The next topic in our continuing discussion about selecting an appropriate form of entity for your business is “partnerships.” When the first two people in history came together in some hopefully lucrative enterprise, they had a “partnership” whether they knew that or not. Today of course, there is a little more to it.
Generally, a “partner” may be an individual or another legal entity (i.e. another business) such as a corporation, a limited liability company, or even another partnership. Depending on what you’re trying to do, there can be some restrictions from a tax or security perspective.
General and Limited Partnerships
Partnerships may be legally regarded as “general” or “limited” partnerships. A general partnership may be created in fact by simply doing business together, even without any formal agreement between the partners; however, some filings are indeed necessary to operate that business in compliance with laws and government regulations. The general partnership is recognized by law as a legal entity separate from its owners. Therefore, separate business licenses may be required, as well as obtaining separate tax identification numbers and filings of various types of tax returns and forms on behalf of the partnership.
In a general partnership, profits and losses may be shared in any percentage the partners desire. However, it is important to understand that the partners are jointly and severally liable for all of the obligations of the partnership. If the business should become insolvent and insufficient, partnership funds remain to pay all debts. Each partner is liable for 100% of each debt. Thus, one partner with funds may be required to pay all of the partnership debts because the other partner or partners do not have sufficient funds. While the solvent partner may have the right to collect a fair share from the others, the creditor is generally not restricted to collecting only each partner’s share from each partner.
On the other hand, a partnership may be created as a “limited partnership.” In a limited partnership there are “general partners” and “limited partners.” There must be at least one general partner. The general partner is responsible for management of the day-to-day operations of the business. Once again, the general partners are also jointly and severally liable for all of the debts and obligations of the limited partnership.
The limited partners, however, are liable for debts and obligations only to the extent of their investments in the business– their liability is “limited.” This limited liability is conditioned upon one important requirement. A limited partner cannot participate in the day-to-day management of the business. While a limited partner may vote on some matters generally related to the relationships between the parties, such as termination of the partnership, it is important that the ownership interest of the limited partner be “passive.” A limited partner who actively participates in the business operations runs a substantial risk of losing limited liability status.
While not required to operate as a general partnership, we strongly recommend that a written partnership agreement be prepared. In any business environment what was once amicable can swiftly turn adversarial. Without a signed written agreement to govern such important matters as sharing profits and losses, receiving an accounting for business finances, how to withdraw or wind up the business, transfer of partnership interests, and many other crucial issues may be left up to a court of law. To say that this may be disastrous to the business is an understatement.
A written agreement should be executed in order to form a limited partnership. This agreement is what defines the status of limited partners and limits their involvement and liability. Moreover, a Certificate of Limited Partnership summarizing the major points of the agreement must be filed with the appropriate filing authority in each state. Absent such filing, limited partners may be held to be general partners and thus lose the limitation on their liability.

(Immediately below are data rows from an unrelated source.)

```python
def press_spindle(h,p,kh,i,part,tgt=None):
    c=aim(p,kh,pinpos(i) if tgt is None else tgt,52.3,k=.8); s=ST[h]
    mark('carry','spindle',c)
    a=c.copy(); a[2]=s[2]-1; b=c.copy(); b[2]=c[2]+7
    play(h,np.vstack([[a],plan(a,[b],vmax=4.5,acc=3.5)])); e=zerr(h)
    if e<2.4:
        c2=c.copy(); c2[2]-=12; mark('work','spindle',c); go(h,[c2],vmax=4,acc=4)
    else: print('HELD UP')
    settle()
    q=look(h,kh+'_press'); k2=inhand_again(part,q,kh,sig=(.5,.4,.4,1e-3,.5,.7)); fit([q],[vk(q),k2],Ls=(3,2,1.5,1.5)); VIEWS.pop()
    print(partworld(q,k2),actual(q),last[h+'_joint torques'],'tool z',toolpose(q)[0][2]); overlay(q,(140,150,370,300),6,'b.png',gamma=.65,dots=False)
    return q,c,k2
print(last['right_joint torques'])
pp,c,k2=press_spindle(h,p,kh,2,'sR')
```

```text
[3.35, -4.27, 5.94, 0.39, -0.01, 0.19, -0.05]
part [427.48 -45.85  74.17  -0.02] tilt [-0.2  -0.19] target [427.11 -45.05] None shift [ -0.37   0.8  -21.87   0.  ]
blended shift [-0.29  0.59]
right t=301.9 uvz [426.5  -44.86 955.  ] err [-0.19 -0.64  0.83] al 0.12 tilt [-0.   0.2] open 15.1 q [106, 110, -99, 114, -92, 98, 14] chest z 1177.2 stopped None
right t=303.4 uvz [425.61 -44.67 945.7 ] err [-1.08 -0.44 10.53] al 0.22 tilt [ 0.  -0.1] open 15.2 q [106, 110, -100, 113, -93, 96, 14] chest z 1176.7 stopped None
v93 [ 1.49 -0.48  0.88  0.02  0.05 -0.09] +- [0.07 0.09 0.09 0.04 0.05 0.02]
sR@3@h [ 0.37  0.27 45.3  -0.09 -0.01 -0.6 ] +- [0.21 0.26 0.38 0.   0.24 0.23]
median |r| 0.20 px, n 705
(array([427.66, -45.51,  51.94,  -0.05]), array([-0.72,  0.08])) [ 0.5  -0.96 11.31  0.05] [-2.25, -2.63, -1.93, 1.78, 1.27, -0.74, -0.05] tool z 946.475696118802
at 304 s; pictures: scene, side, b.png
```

No separate income tax is paid however. Partnerships are pass-through or “disregarded” entities whereby the profits and losses of the business are passed through to the partners in proportion to their interests in the business for income tax purposes.
One of the main advantages of creating a limited partnership is the enhanced ability to attract capital investment to the business. The unlimited liability of a general partner often acts as a great deterrent to potential investors, especially those who want to be passive owners and not be involved in the details of the operation. Formation of a limited partnership allows such investors to put a defined financial stake into the business in anticipation of a share of the profits without having to risk their entire net worth in doing so.
As with most types of entities, ownership interests in both general and limited partnerships are freely transferable or may pass as part of an estate absent written agreement to the contrary. Such agreements restricting transfer are very common in small business. A business founder also needs to be aware that public offerings for the sale of interests in a partnership, especially limited partnerships, may be subject to federal and/or state securities regulation depending upon the number of investors sought or the method of solicitation.
To repeat our previous admonishments, this is a lot for an untrained individual to understand and consider. We have really done nothing in this blog other than to point out the choices and the issues that may come up. How they are resolved is the subject of much more discussion. Obtaining the advice of a trained professional when setting up your business is money very well spent.